Chi mi preoccupa è Abraham.. Quell’uomo mi ha sbroccato di brutto, mamma mia! Ci è andato giù pesante con tutti, per poco prendeva a mazzate anche le ragazze.. Comunque quell’ometto mi sta andando brutalmente fuori di melone.. Credo che non ci sia niente di anomalo in tutto questo. Voglio dire: la serie affronta uno scenario post-apocalittico? Sì. Le persone – le poche rimaste – affrontano delle circostanze oltre il limite dell’umana comprensione? Sì. Quindi ci sta che diano di matto, ci sta in pieno! Sarebbe preoccupante il contrario, per quello che è il mio pensiero.

A meno che non si sia come Maggie.. Credo che quando era piccola suo padre le facesse ascoltare le canzoni di Raffaella Carrà e abbia preso alla lettera quella che dice “Se per caso cadesse il mondo io mi sposto un po’ più in là”.. A lei non frega una ceppa di quello che succede: walkers, viaggio tortuoso verso Washington, un incidente in cui potevano restare tutti stecchiti, il non essere più con Rick e soci, la scomparsa di sua sorella.. Fottesega, basta che ha un pavimento su cui aggrovigliarsi al braccio di Glenn. Per il resto veramente, può cascare il mondo che a lei non importa.. Voglio le stesse goccine che prende lei, datemele!

Lo scorcio sul passato di Abraham è stato un po’ controverso, nel senso che trovo non sia stato inserito benissimo e non sia stato alternato in modo più comprensibile.. Cioè, tutto quello che si è capito è che Ellen temeva Abraham.. Non solo dal biglietto con scritto “Don’t try to find us”, ma dal modo in cui faceva da scudo ai suoi bambini. Facciamo che il nobel per la genialità che non prenderà mai Eugene lo dedichiamo a lei.. Post mortem! A parte questo – oggi sono in vena buona, perdonatemi – non è stato spiegato il motivo per cui Ellen aveva motivo di temere che Abraham fosse una minaccia da cui proteggere i suoi figli, e questa forse è l’unica pecca dell’episodio di oggi.

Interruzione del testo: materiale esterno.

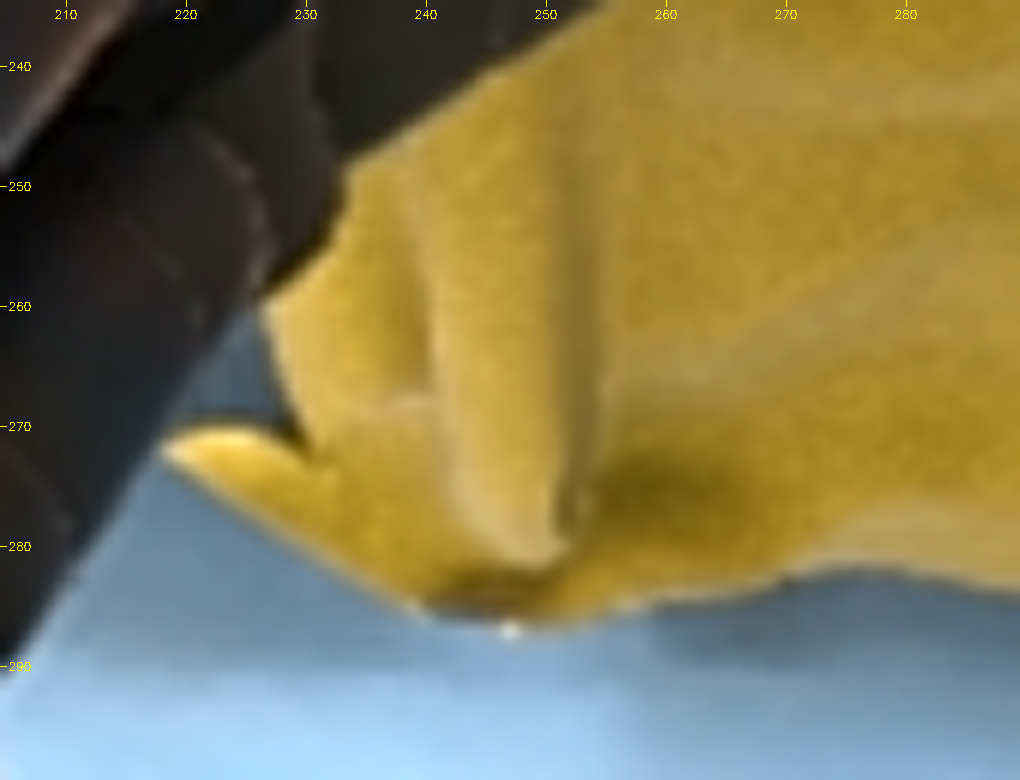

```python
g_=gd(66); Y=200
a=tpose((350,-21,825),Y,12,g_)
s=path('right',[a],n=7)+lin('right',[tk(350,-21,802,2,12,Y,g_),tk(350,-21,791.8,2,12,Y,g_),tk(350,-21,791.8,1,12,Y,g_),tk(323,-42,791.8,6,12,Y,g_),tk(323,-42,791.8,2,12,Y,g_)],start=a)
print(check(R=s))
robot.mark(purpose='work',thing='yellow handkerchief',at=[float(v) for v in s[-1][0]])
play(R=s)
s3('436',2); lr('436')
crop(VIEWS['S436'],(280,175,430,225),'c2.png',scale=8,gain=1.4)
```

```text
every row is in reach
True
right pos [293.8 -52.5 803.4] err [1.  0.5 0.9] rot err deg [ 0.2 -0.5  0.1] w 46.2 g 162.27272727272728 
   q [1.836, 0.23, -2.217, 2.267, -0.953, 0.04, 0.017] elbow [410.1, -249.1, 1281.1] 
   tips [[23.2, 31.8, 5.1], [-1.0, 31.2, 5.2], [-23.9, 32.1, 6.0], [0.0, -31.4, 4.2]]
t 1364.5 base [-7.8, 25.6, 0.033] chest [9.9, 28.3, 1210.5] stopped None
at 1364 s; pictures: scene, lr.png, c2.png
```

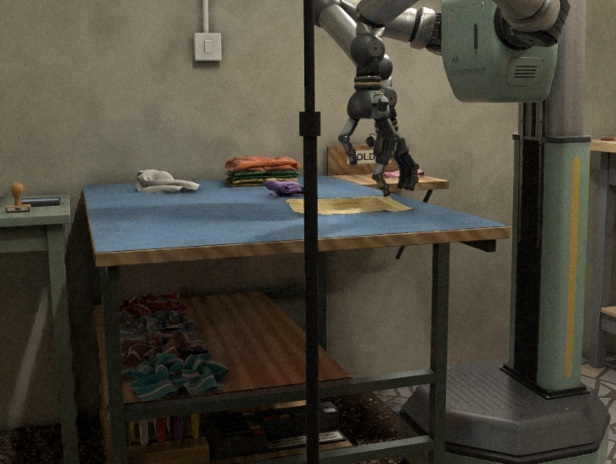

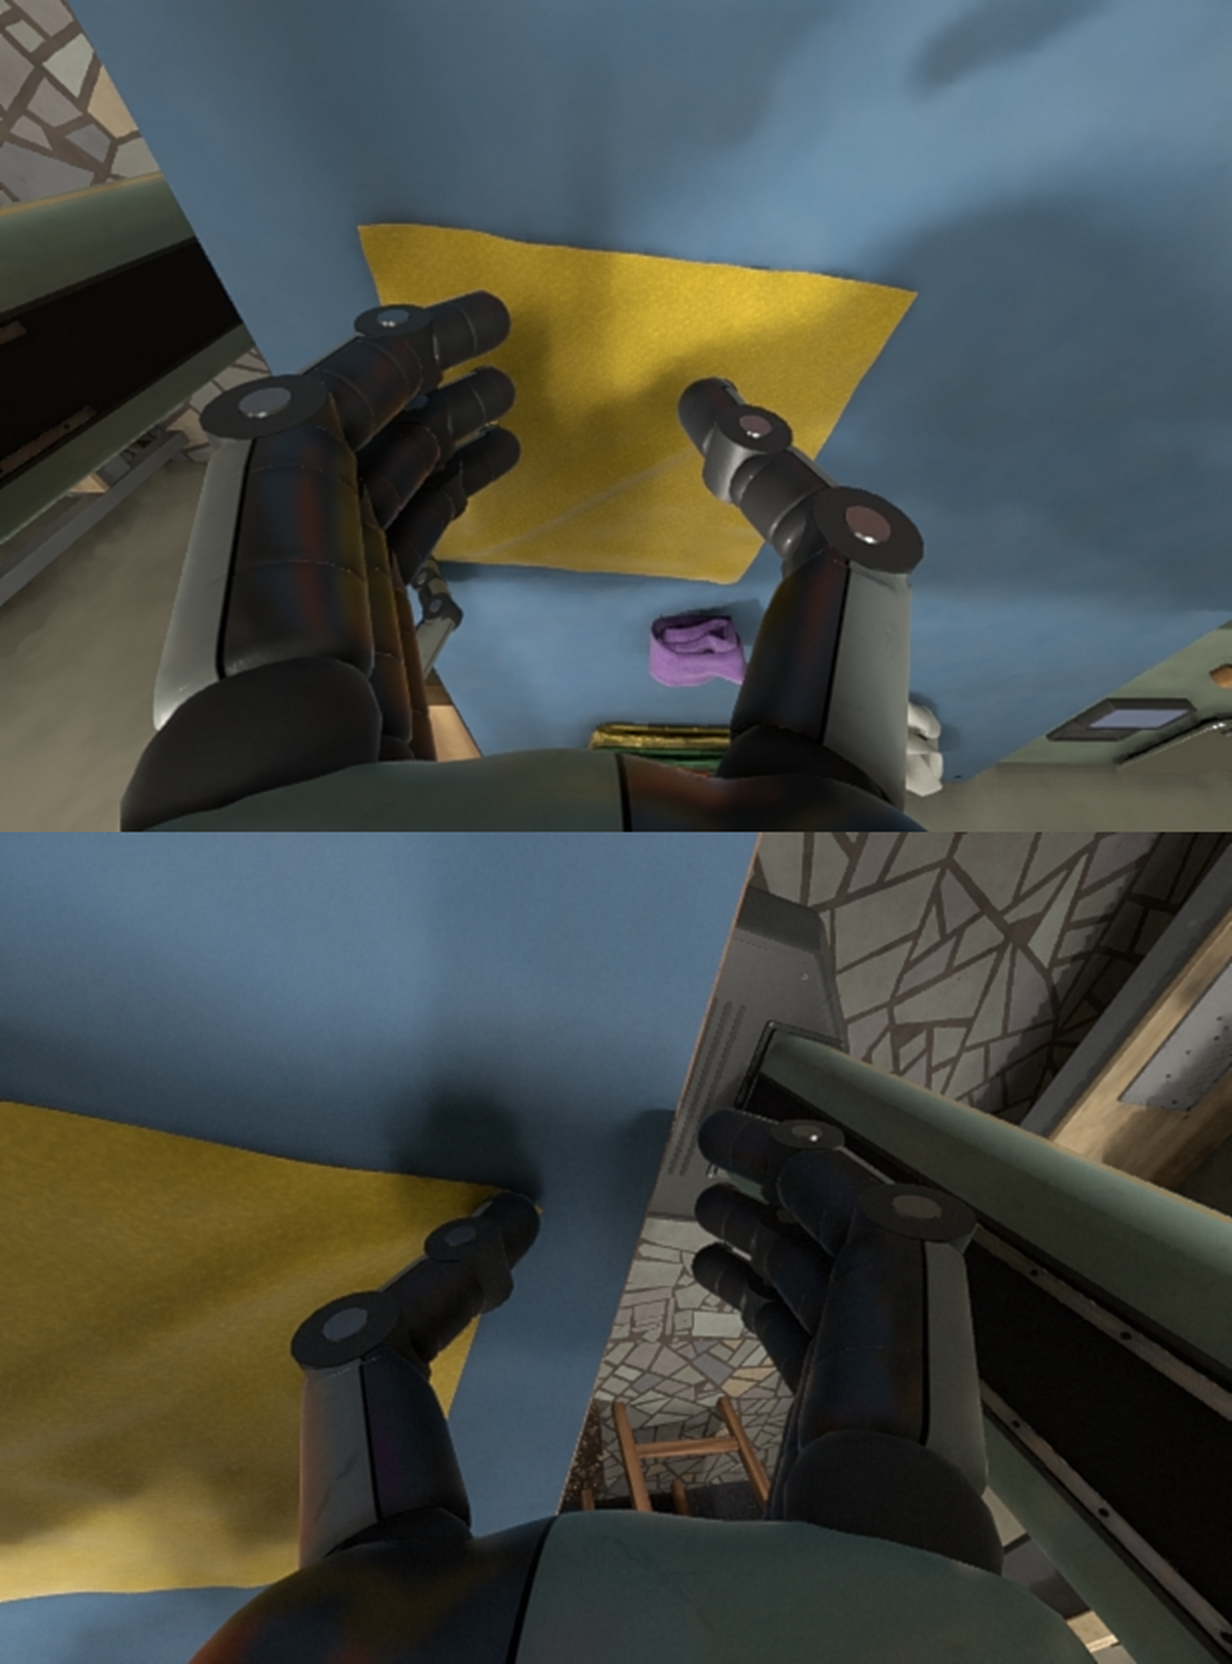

Ritengo, in conclusione, che questo episodio – o almeno alcuni scorci di esso – godrà di un maggiore approfondimento, dato che alcuni aspetti non sono stati debitamente approfonditi.. The Walking Dead sta dando veramente tanto in questa stagione, al punto di farsi quasi perdonare il flop della precedente.. Perché se guardiamo la situazione non è cambiata moltissimo, dato che il gruppo non è solido e compatto come ai tempi della prigione, ma c’è un modo totalmente diverso di affrontare gli avvenimenti ‘individuali’.. E questo, a parer mio.. Ci piace!